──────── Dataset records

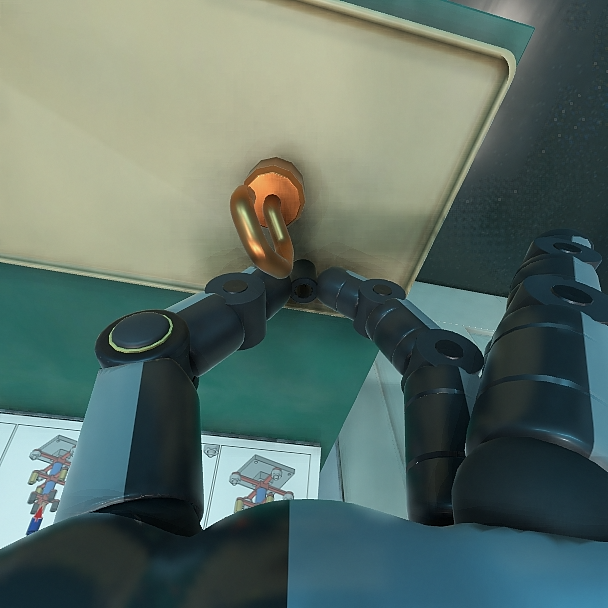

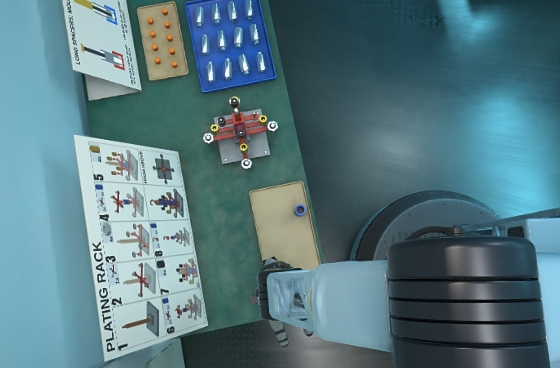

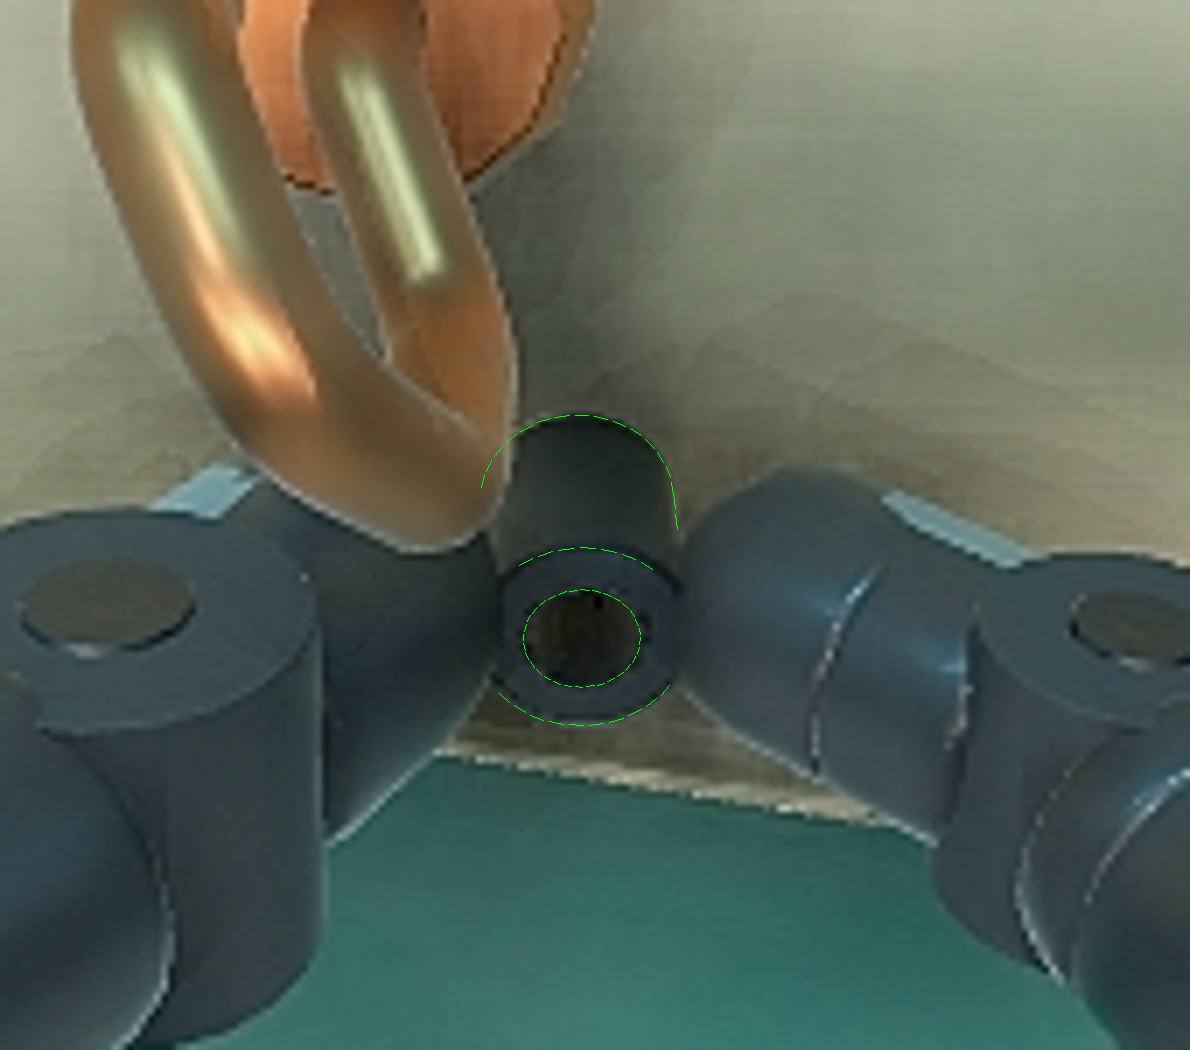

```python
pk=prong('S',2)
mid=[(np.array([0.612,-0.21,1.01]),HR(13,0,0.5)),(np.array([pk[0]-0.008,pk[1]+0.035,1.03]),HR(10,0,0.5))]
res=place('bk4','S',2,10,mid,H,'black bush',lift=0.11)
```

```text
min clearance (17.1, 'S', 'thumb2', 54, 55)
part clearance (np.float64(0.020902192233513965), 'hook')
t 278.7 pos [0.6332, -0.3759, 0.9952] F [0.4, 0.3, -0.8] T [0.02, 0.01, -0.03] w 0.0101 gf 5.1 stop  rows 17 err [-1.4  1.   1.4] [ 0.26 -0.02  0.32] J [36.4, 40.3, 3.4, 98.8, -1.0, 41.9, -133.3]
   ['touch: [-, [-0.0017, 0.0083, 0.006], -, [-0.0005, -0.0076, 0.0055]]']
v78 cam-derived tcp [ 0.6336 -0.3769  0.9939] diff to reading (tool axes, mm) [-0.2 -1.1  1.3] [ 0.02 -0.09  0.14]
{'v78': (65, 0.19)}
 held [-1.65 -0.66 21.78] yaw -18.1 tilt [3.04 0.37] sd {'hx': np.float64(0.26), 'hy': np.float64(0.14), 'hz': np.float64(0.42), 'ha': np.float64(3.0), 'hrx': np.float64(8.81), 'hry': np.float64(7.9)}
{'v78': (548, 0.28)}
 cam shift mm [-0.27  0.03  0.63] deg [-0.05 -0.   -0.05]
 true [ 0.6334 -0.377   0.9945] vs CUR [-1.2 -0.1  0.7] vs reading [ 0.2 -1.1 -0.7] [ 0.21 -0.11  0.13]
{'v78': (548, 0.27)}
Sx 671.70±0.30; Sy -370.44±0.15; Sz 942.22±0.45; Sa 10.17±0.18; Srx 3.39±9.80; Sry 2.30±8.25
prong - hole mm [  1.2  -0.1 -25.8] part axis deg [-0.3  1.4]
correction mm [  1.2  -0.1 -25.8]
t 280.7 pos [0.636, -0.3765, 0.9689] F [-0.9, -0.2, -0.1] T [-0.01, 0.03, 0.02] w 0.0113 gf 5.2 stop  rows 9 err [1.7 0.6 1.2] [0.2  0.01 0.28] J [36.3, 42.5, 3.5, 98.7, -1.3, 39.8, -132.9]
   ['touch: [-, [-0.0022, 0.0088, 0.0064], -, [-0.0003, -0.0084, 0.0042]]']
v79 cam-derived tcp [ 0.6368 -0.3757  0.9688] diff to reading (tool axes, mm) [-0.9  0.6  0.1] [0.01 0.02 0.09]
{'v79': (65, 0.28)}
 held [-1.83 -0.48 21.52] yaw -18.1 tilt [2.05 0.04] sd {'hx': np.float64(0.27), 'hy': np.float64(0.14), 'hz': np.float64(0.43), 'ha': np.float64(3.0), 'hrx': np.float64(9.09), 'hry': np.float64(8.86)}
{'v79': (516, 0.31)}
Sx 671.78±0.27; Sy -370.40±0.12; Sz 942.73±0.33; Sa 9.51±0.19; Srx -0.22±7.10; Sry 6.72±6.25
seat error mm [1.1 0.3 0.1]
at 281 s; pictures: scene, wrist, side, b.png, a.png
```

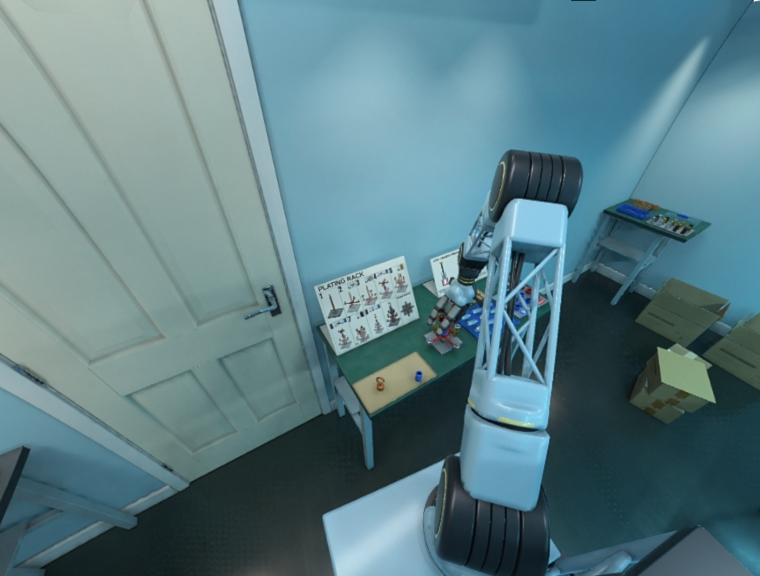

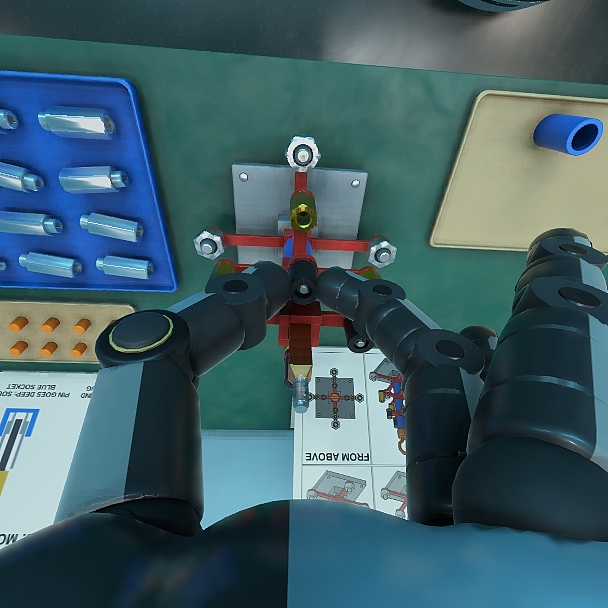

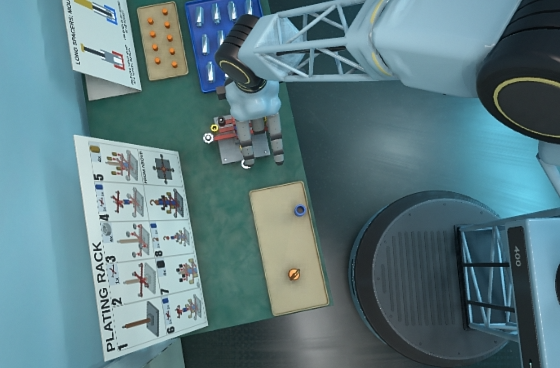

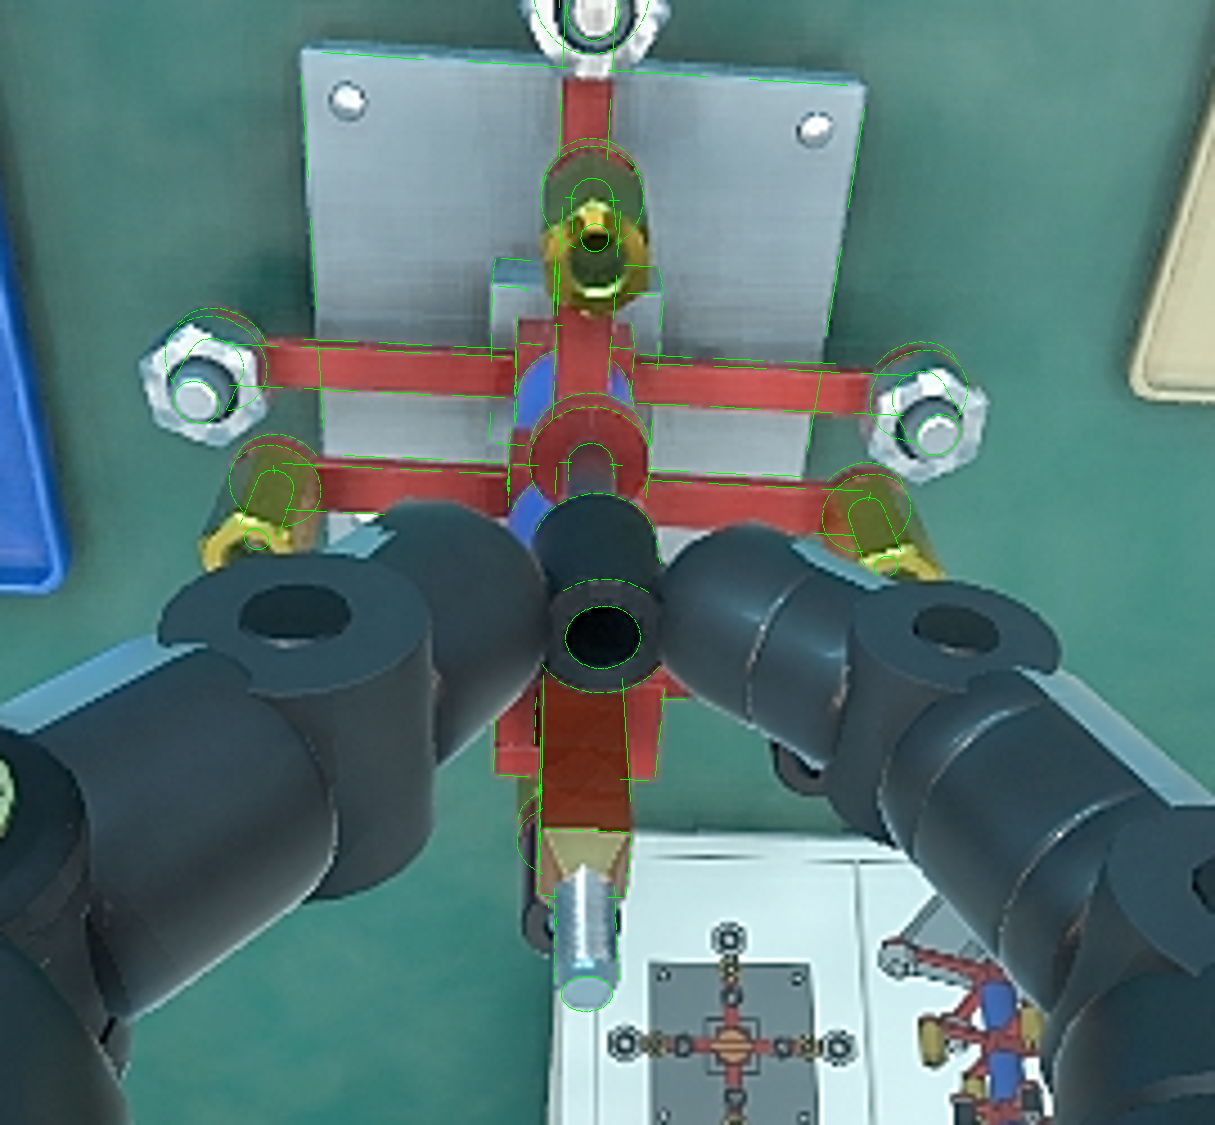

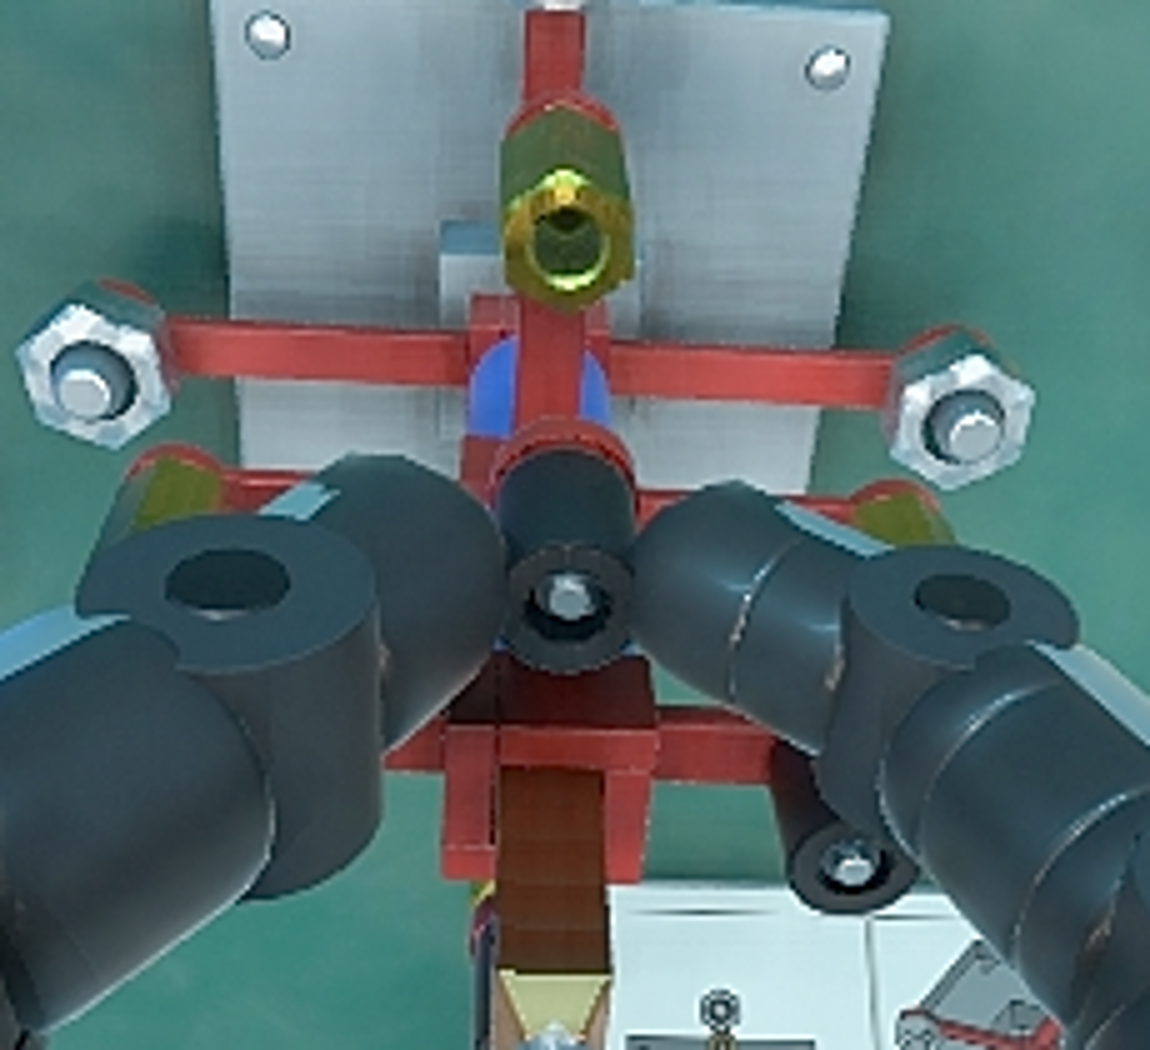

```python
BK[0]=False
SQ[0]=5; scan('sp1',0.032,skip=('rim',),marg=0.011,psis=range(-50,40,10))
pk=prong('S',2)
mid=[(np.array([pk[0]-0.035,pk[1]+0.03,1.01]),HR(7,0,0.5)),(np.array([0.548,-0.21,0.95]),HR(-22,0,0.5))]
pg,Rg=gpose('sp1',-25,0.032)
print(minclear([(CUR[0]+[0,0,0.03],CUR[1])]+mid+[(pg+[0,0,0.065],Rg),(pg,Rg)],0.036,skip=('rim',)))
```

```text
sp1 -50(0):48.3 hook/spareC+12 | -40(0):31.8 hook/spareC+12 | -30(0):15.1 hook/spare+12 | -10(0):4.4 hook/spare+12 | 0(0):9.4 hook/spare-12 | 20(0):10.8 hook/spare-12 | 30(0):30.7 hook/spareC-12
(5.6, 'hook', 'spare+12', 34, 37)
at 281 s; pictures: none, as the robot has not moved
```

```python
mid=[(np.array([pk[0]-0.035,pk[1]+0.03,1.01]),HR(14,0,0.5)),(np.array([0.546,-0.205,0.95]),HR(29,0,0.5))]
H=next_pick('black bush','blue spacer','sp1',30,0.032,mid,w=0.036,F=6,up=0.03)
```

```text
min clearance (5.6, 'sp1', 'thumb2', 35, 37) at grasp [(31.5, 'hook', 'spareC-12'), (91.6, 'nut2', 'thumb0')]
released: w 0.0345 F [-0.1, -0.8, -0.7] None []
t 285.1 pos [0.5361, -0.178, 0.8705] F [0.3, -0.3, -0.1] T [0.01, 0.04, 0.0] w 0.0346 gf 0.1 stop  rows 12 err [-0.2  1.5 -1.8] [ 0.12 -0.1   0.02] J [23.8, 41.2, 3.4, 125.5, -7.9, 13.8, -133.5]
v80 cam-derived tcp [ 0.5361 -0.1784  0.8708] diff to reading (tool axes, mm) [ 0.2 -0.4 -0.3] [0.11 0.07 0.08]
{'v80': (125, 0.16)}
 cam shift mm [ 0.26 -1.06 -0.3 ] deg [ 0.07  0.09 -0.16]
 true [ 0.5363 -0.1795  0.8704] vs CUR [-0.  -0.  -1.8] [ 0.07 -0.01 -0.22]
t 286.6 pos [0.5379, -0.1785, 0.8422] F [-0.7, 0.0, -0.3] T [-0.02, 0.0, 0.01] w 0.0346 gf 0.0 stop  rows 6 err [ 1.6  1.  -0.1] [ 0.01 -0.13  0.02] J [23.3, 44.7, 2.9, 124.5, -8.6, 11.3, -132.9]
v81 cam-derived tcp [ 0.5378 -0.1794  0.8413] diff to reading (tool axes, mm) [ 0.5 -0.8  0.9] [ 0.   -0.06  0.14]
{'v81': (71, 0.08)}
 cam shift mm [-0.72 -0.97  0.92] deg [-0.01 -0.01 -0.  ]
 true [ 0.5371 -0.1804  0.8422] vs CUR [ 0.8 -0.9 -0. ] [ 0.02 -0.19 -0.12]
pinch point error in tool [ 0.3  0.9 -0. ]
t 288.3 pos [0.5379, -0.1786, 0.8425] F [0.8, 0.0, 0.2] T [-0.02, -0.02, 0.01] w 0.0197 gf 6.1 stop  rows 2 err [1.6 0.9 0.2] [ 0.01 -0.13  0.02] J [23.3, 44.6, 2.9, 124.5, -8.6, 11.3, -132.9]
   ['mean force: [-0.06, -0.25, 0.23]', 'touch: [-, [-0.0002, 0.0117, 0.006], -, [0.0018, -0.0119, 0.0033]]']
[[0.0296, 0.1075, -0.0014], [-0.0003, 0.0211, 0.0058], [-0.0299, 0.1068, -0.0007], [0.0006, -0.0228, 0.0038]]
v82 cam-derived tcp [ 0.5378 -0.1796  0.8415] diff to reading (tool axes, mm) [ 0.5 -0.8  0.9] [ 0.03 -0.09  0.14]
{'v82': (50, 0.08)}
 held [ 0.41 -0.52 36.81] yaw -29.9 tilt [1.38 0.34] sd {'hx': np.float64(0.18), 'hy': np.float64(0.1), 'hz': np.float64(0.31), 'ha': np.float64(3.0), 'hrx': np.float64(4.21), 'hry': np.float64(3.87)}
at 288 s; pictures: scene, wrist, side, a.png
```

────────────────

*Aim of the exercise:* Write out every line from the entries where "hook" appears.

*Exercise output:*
part clearance (np.float64(0.020902192233513965), 'hook')
sp1 -50(0):48.3 hook/spareC+12 | -40(0):31.8 hook/spareC+12 | -30(0):15.1 hook/spare+12 | -10(0):4.4 hook/spare+12 | 0(0):9.4 hook/spare-12 | 20(0):10.8 hook/spare-12 | 30(0):30.7 hook/spareC-12
(5.6, 'hook', 'spare+12', 34, 37)
min clearance (5.6, 'sp1', 'thumb2', 35, 37) at grasp [(31.5, 'hook', 'spareC-12'), (91.6, 'nut2', 'thumb0')]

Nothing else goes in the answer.